Emergency poetry

The third quarter of 2020 was hard and busy. The kids continue to require much of my time and I also went back to my full-time job and became very ill.

On the fourth Sermon, I have done a little bit of work and decided to (again) change the structure of the narrative, re-arrange a lot of stanzas and fiddle with many of them to make them line up in the new order. I also changed the title (again): it is The Feeling of Humanity now.

My grandmother had to go to the hospital for fairly serious reasons and since she was the person I originally began the German translation of the first Sermon for, I hurried to get it done in time for her to read it there. She liked it very much, making me happy and proud.

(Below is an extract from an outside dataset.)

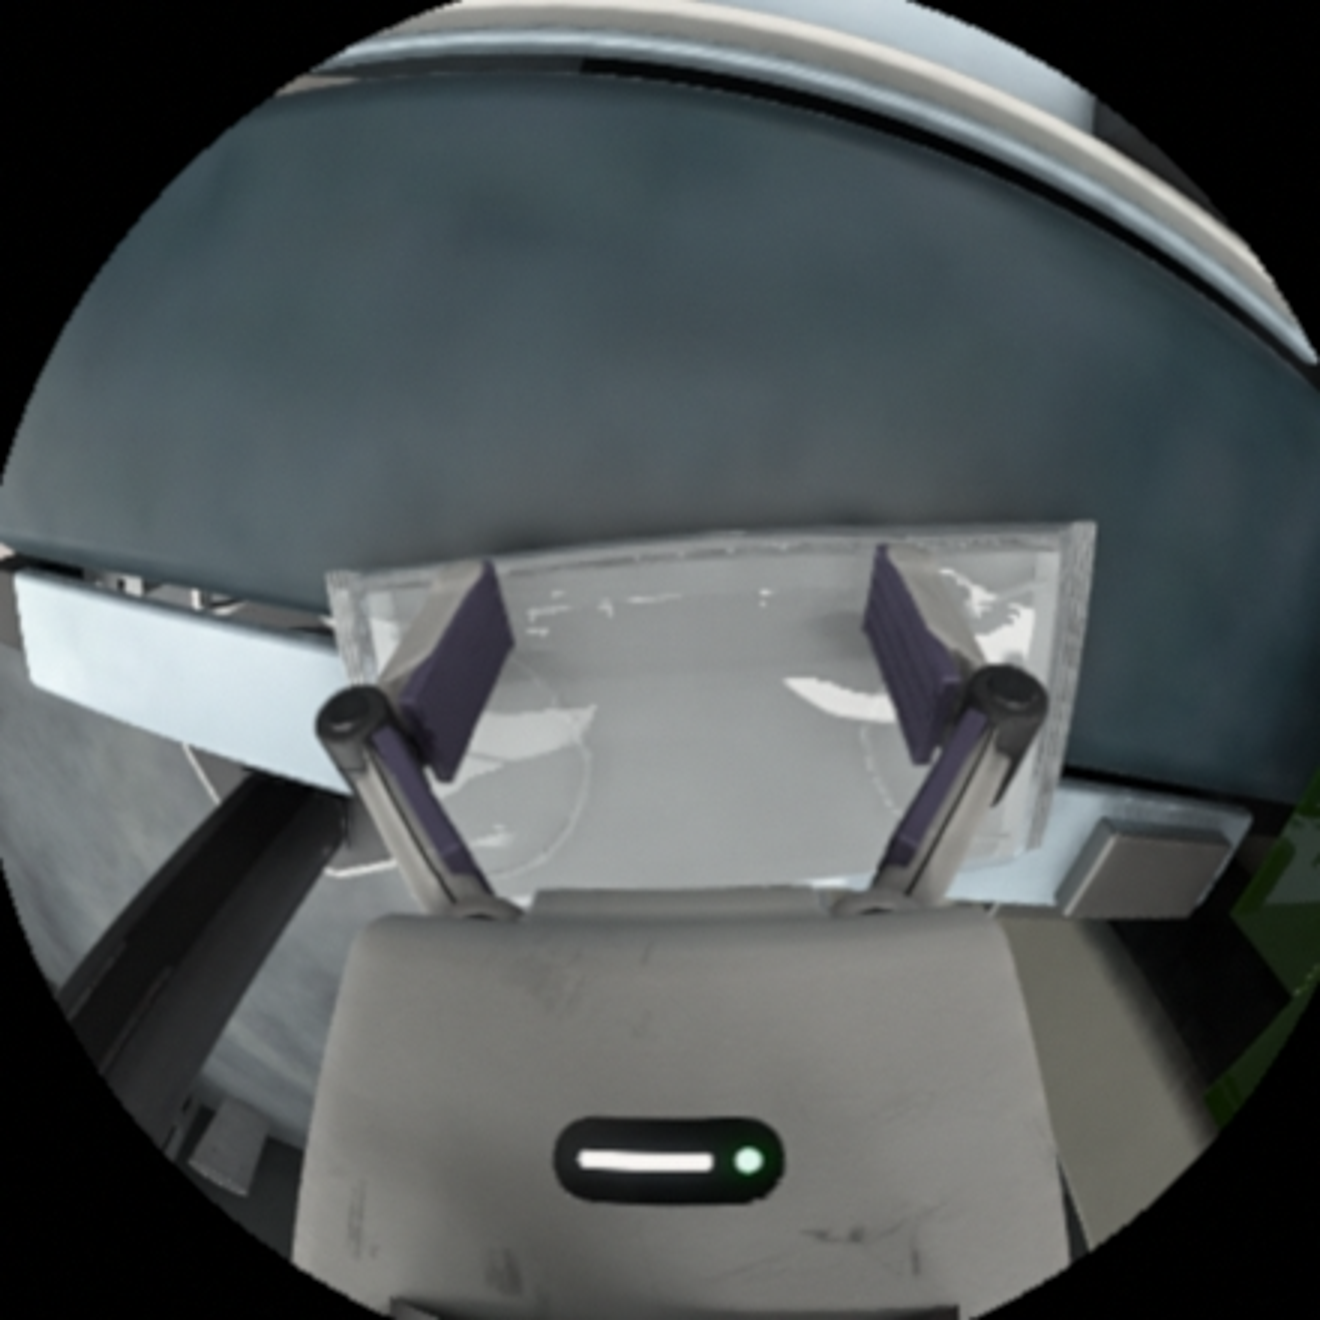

Then a friend of mine went to prison and I translated Invictus into German in order to send it to him. I had attempted this translation about five years ago and failed rather comprehensively: I could do the final stanza but, even with considerable effort, not the other three. Various translations already exist, but I don’t like them very much: they either abandon the original’s meter or use such convoluted constructions they’re only just grammatical and barely comprehensible. I thought at the time maybe a translation I would like was just impossible. Trying again, it was surprisingly easy, finished in a single day while doing other things. It is satisfying to see I have gotten better at this, but much of the credit goes to Reimmaschine, which is hands down the best rhyming dictionary I have seen in any language. I wish Reimmaschine did English.

I continue to owe a blog post on GPT-3 poetry. Hopefully I’ll get to that in the next quarter.